题目描述

You are an adventurer working for the futuristic corporation RoboCorp. Your initial skill level is an integer in the range $[1, n]$, but you don't know its exact value. Your goal is to reach a skill level of at least $n$ by completing missions for RoboCorp, but each mission costs precious robocoins.

You can choose missions of any difficulty and any positive integer duration (in hours). However, the cost depends both on the new mission's length, and on how the new mission's difficulty compares to your most recent one.

Let $x$ be the difficulty of your most recent mission. If you want to undertake a new mission of difficulty $y$ and duration $l$:

• If it is your first mission, or $y \le x$, the cost is $l$ robocoins.
• If $y > x$, the cost is $1000 + l$ robocoins.

Your skill improves only when you take on a mission whose difficulty $y$ exactly matches your current skill $s$:

• If $y = s$, then your skill increases by $l$.
• Otherwise, your skill does not change.

After each mission, you still don't know your actual skill value.

You start with $10^6$ robocoins.

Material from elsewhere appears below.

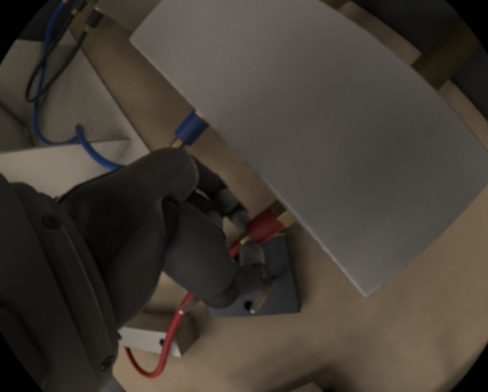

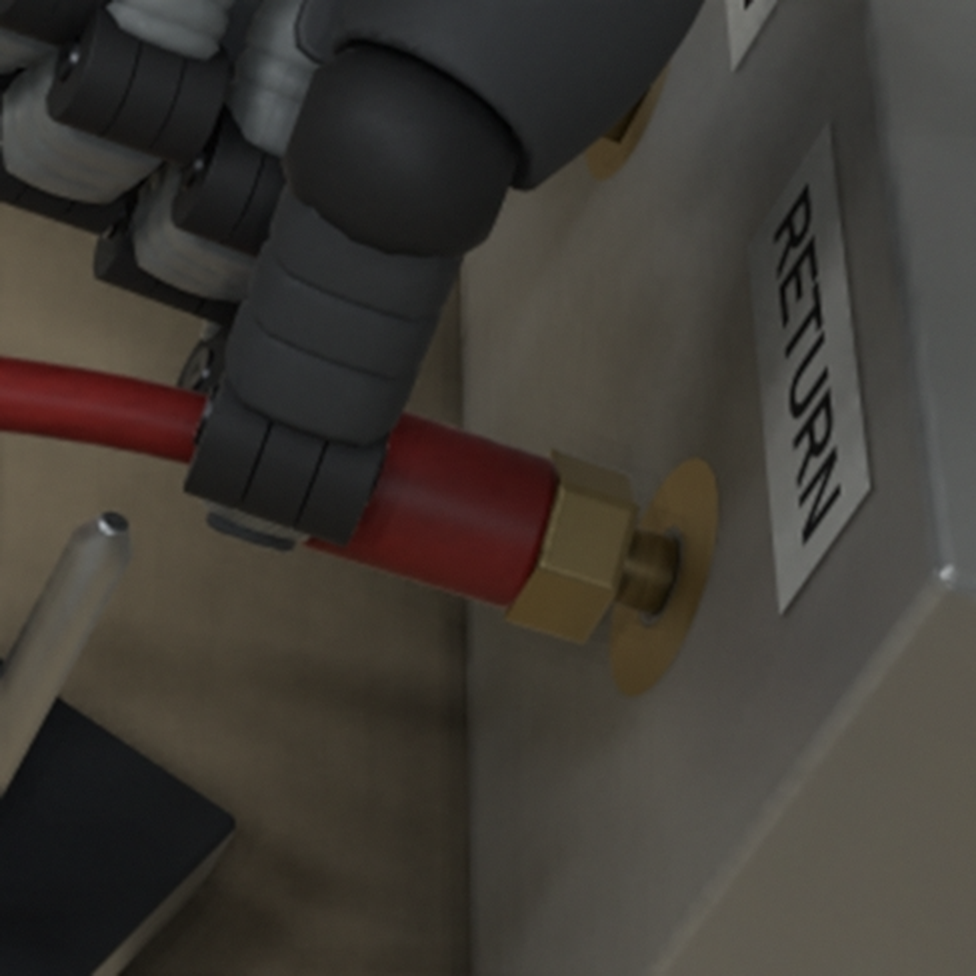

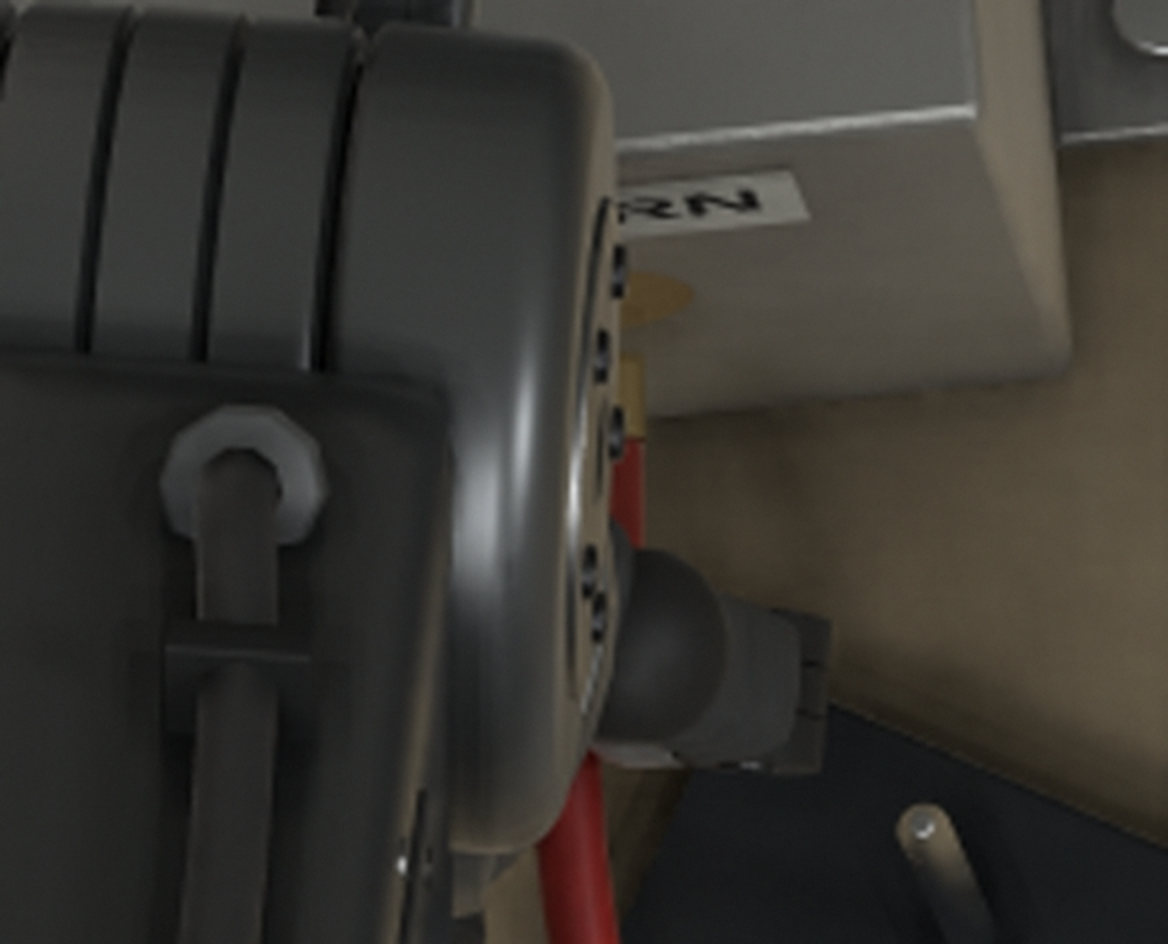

Find a strategy (a sequence of missions) that does not exceed your budget and guarantees your skill becomes at least $n$, no matter what your initial skill was.

输入格式

The input contains a single line with an integer $n$ ($1 \le n \le 250000$) — the target skill level (that is, by the end, your skill must be greater or equal to $n$).

输出格式

In the first line, print a single integer $k$ ($0 \le k \le 10^6$) — the number of missions you plan to complete.

Then, print $k$ lines. The $i$-th line must contain two integers $y$ and $l$ ($1 \le y, l \le 10^6$) — the difficulty and duration (in hours) of the $i$-th mission, respectively.

4

4
1 4
3 1
2 1
3 1

提示

Explanation of sample 1.

In the example, your target skill is $n = 4$. You can use the following strategy:

• Take a mission of difficulty $y = 1$ and duration $l = 4$. It's your first mission, so you pay $l = 4$ robocoins.
• Take a mission of difficulty $y = 3$ and duration $l = 1$. The previous mission had difficulty $x = 1$, so since $y > x$, you pay $l + 1000 = 1001$ robocoins.
• Take a mission of difficulty $y = 2$ and duration $l = 1$. Now $x = 3$, and since $y \le x$, you pay $l = 1$ robocoin.
• Take a mission of difficulty $y = 3$ and duration $l = 1$. Now $x = 2$, and since $y > x$, you pay $l + 1000 = 1001$ robocoins.

In total, you spend $2007$ robocoins, which is within your $10^6$-robocoin budget.

Now we verify that this strategy always works:

• If your initial skill was $1$, after the first mission it becomes $5$.
• If your initial skill was $2$, after the third mission it becomes $3$, and after the fourth mission it becomes $4$.
• If your initial skill was $3$, after the second mission it becomes $4$.
• If your initial skill was $4$, it stays $4$.

So no matter what your starting skill is, you end with skill $\ge n$.